Our task is to find $a$, $b$, and $c$ such that the volume of the tetrahedron $V = \frac{1}{6}abc$ is minimum among all planes passing through the point $P = \left( {1,1,1} \right)$.
Since the plane must pass through $P = \left( {1,1,1} \right)$, the equation of the plane becomes
$\frac{1}{a} + \frac{1}{b} + \frac{1}{c} = 1$
Thus, our problem can be stated: minimize $V = \frac{1}{6}abc$ subject to the constraint $g\left( {a,b,c} \right) = \frac{1}{a} + \frac{1}{b} + \frac{1}{c} - 1 = 0$.
Step 1. Write out the Lagrange equations
Using Theorem 1, the Lagrange condition $\nabla V = \lambda \nabla g$ yields
$\left( {\frac{{bc}}{6},\frac{{ac}}{6},\frac{{ab}}{6}} \right) = \lambda \left( { - \frac{1}{{{a^2}}}, - \frac{1}{{{b^2}}}, - \frac{1}{{{c^2}}}} \right)$
So, the Lagrange equations are
(1) ${\ \ \ \ }$ $\frac{{bc}}{6} = - \frac{\lambda }{{{a^2}}}$, ${\ \ }$ $\frac{{ac}}{6} = - \frac{\lambda }{{{b^2}}}$, ${\ \ }$ $\frac{{ab}}{6} = - \frac{\lambda }{{{c^2}}}$
Step 2. Solve for $\lambda$ in terms of $x$ and $y$
Since $a,b,c > 0$, so
$\lambda = - \frac{{{a^2}bc}}{6} = - \frac{{a{b^2}c}}{6} = - \frac{{ab{c^2}}}{6}$
${a^2}bc = a{b^2}c = ab{c^2}$
Step 3. Solve for $x$ and $y$ using the constraint
From Step 2 we obtain ${a^2}bc = a{b^2}c$ and $a{b^2}c = ab{c^2}$.
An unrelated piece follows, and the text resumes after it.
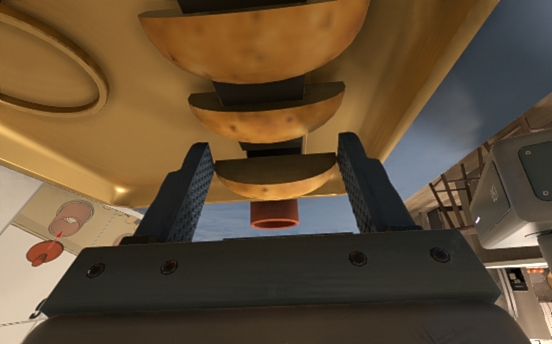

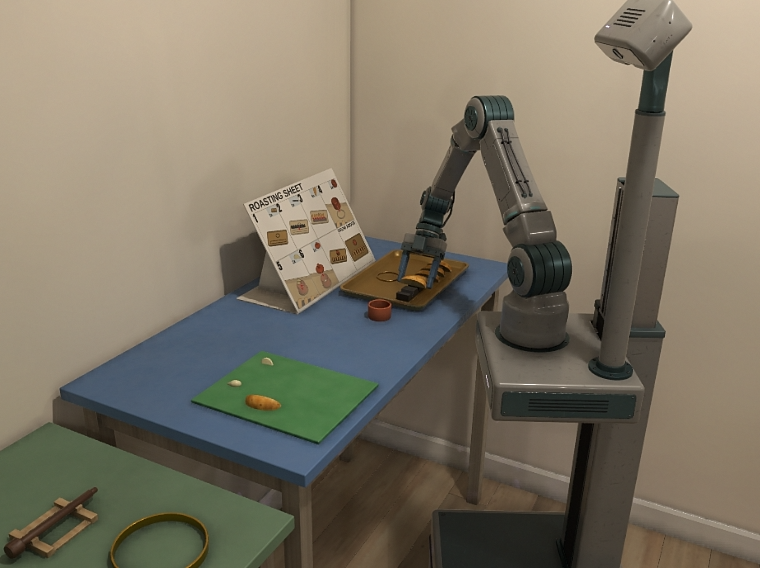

From the first and the second equation we obtain $a=b$ and $b=c$, respectively. Thus, the solution is $a=b=c$.
So, the constraint becomes
$\frac{1}{a} + \frac{1}{b} + \frac{1}{c} - 1 = 0$
$\frac{3}{a} = 1$
So, $a=3$.
Since $a=b=c$, the critical point is $\left( {a,b,c} \right) = \left( {3,3,3} \right)$.
Step 4. Calculate the critical values
So, the extreme value of $V$ at $\left( {a,b,c} \right) = \left( {3,3,3} \right)$ is $V = \frac{9}{2}$.
Since the volume $V = \frac{1}{6}abc$ depends on $a$, $b$ and $c$, we can increase any edge of the tetrahedron as large as possible but at the same time adjust the other edges such that the plane still pass through the point $P = \left( {1,1,1} \right)$. This is illustrated in the figure attached. Hence, the volume can be as large as possible. Thus, we conclude that the extreme value $\frac{9}{2}$ is the minimum value of $V$ among all planes passing through the point $P = \left( {1,1,1} \right)$.
Notice that there is no maximum value since there are edges on a plane that are arbitrarily far from the origin.